A Flagler College professor offers a different economic perspective
If there is to be a trade war with China, as some experts fear and the administration has warned about, Florida will be on the front lines of it. Shortly after President Trump imposed tariffs on Chinese steel, China responded by putting duties on fruit and nuts among other things. As oranges and other citrus are a vital part of the Floridian economy, this is certain to have an impact on the Sunshine State that will only get worse.
A professor at Flagler College in St. Augustine thinks that there is another way. Doctor John O’Brien has lobbied before Congress and the Cato Institute to fill employment gaps through transitioning workers into an economy that went away from manufacturing and into different sectors. Filling what Dr. O’Brien refers to as a “skills gap” between underemployed people and more desirable jobs may be a more holistic approach to improving the American economy.
“The majority of manufacturing job losses have come from automation,” says Dr. O’Brien, likening it to what happened to the agricultural industry after the industrial revolution.
“We are imposing these tariffs on China for something that already happened and isn’t happening now.” The days of the Chinese government manipulating their currency have passed.
For Florida, the outloook on a coming trade war would be bleak, as one of the early targets of Chinese tariffs was the citrus agricultural industry of Florida, with fruits one of the first items on which those tariffs are to be levied. “With 40% of our agricultural products being exported, we really need to make sure that we have free markets to export those products to.”
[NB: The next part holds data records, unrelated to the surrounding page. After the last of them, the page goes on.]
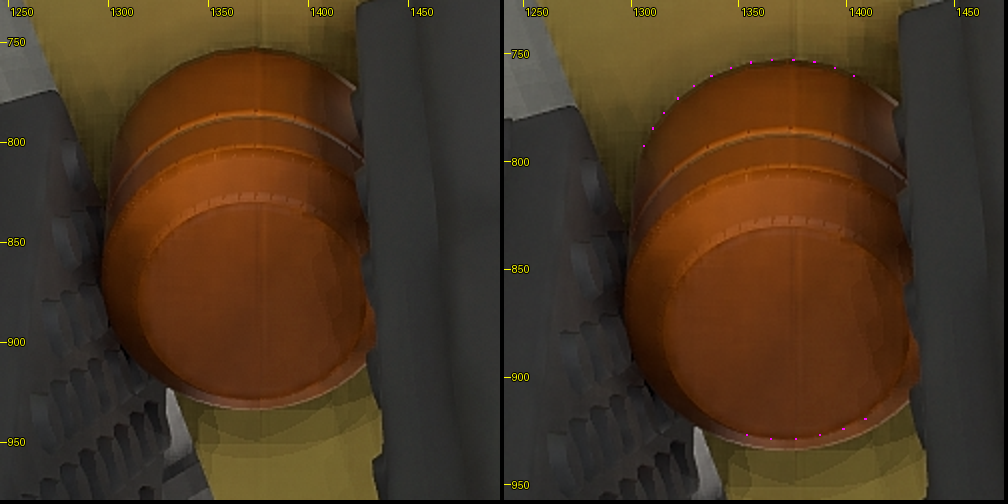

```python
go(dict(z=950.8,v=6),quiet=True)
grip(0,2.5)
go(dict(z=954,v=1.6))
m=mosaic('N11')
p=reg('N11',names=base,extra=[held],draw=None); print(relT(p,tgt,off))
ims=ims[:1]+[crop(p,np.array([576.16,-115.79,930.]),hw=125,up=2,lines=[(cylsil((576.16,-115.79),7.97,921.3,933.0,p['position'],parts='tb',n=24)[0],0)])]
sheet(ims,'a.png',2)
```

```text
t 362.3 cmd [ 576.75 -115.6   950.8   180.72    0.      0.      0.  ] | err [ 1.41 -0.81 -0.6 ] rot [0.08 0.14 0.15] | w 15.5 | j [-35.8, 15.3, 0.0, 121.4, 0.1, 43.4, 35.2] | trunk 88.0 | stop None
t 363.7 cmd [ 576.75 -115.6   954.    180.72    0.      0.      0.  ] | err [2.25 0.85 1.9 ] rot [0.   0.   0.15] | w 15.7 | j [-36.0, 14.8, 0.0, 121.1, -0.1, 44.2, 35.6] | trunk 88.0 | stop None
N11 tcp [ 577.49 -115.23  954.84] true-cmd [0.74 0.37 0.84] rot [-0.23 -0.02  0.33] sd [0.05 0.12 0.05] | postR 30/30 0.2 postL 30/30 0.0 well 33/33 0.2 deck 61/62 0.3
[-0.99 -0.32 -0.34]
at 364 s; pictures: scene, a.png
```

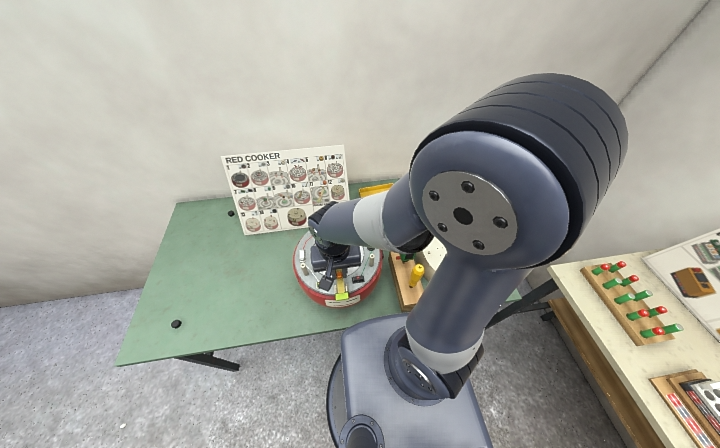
Dr. O’Brien is concerned with the impact of these tariffs on the price of goods Americans use every day and often need to replace. These increased costs put a particular strain on the displaced worker.
“My principal concern, and the reason I did go to Washington, is that we should be doing something for the displaced workers now, not doing something to hurt China to persuade them to change some of their trade practices by hurting the workers that are already displaced.” Increased tariffs on foreign goods will make many of the things we buy more expensive, which ultimately takes money out of those workers’ pockets. “We derive about a trillion and a half dollars each year by not buying goods that are made domestically that are more expensive than those that are imported. Now that trillion and a half dollars goes back in your pocket and you can spend it elsewhere.”
These displaced workers would need to learn an entirely new set of skills in order to occupy open jobs in the new economy. There are programs out there to help them, but they are not entirely well-publicized and more could be done. “These new jobs require skills that the manufacturing jobs of the past did not. So, in order to address that problem, we need a system in this country … that will align job seekers with open jobs.” Massive Open Online Courses, or MOOCs, are often free and can help to train potential workers.
On the educational level, Dr. O’Brien suggests that pushing students into the pursuit of a bachelor’s degree might not be helpful, as many good jobs do not require them. “The gold standard has always been a bachelor’s degree, and a bachelor’s degree first of all is difficult and expensive to get…what you need is training in business writing, or perhaps Microsoft programs such as Excel.”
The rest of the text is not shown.